II. FINDINGS OF FACT

In 2009, Mesadieu began his tax preparation business as a District Sales Manager (“DSM”) for LBS Tax Services. (Doc. No. 51 at p. 30, ¶8). In 2011, after two years in the managerial position, Mesadieu became an owner of an LBS franchise. (Id.) By 2013, Mesadieu owned forty-six LBS franchises. (Id.) Originally, Mesadieu created one company, Tax Advance Inc., to own his LBS franchises; however, as he began to franchise additional stores, he created additional companies or LLCs for each state in which he owned stores: Texas, Florida, and Georgia. (Id. ¶ 10). Each of Mesadieu’s individual tax preparation stores is managed by a DSM. (Id. at p. 30, ¶ 11). In order to become a DSM, that individual must pay a fee to LBS. (Marlene Guzman Deposition (Ex. 437) at p. 22). The fee is based on different levels of “percentages”—25%, 50%, and 75%. (Mat p. 23). The percentage that an individual pays to become a DSM represents the percentage of payment the DSM will receive at the end of the year based on the store’s annual gross income. (Id.) A DSM receives no hourly pay, it is based entirely on commission. (Id.)

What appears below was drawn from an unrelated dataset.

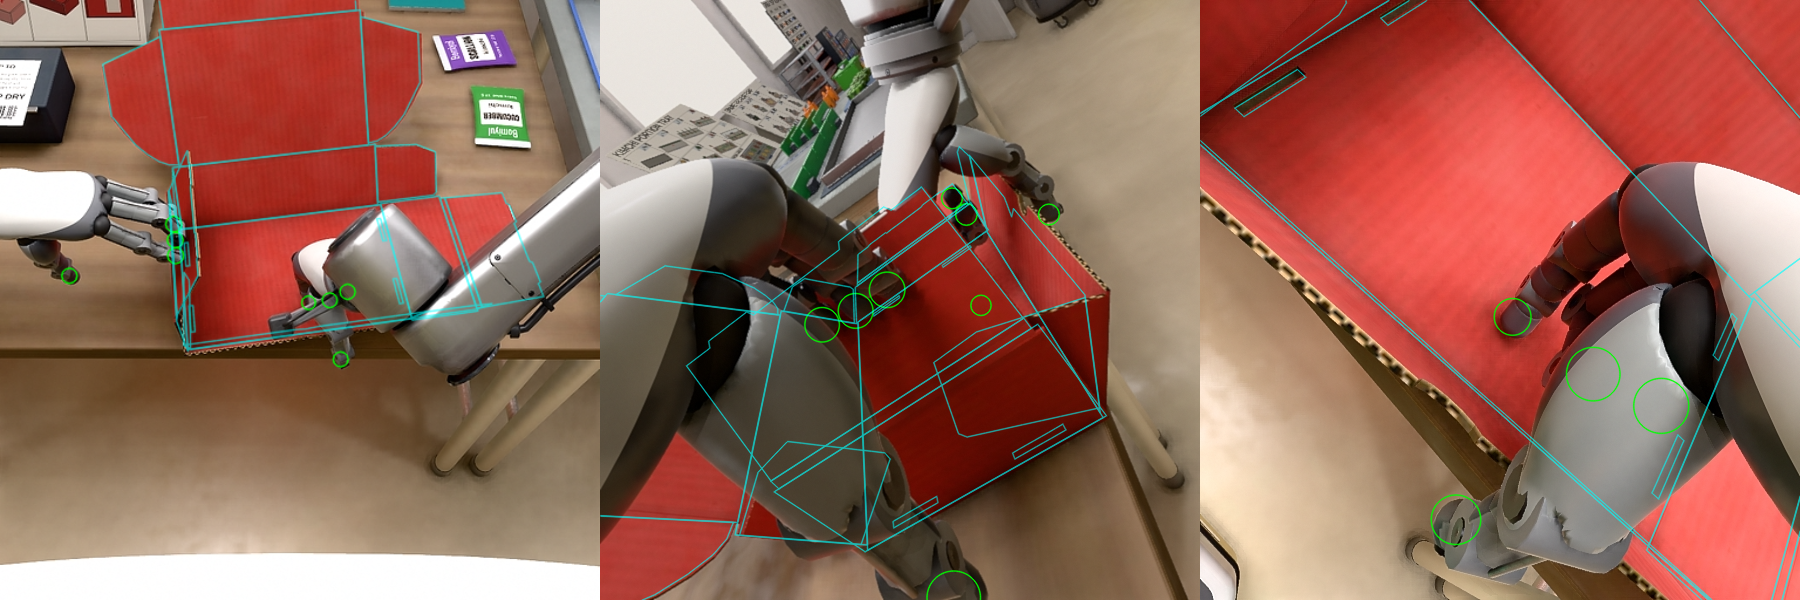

Each of Mesadieu’s stores operates with an Electronic Filer Identification Number (“EFIN”) that is required by the Internal Revenue Service (“IRS”) and serves to identify in which location a tax return was prepared. (Doc No. 51 at p. 30, ¶¶ 16-17). The EFINs are not in Mesadieu’s name individually but rather are in the name of each of his companies that own the particular store. (Trial Transcript, Arrington, at 11:2-14). Additionally, each individual tax return preparer that works for one of Me-sadieu’s stores is required to have a Preparer Tax Identification Number (“PTIN”) to identify themselves with the IRS as a paid tax return preparer. (Trial Transcript, Arrington, at 13:19-14:8).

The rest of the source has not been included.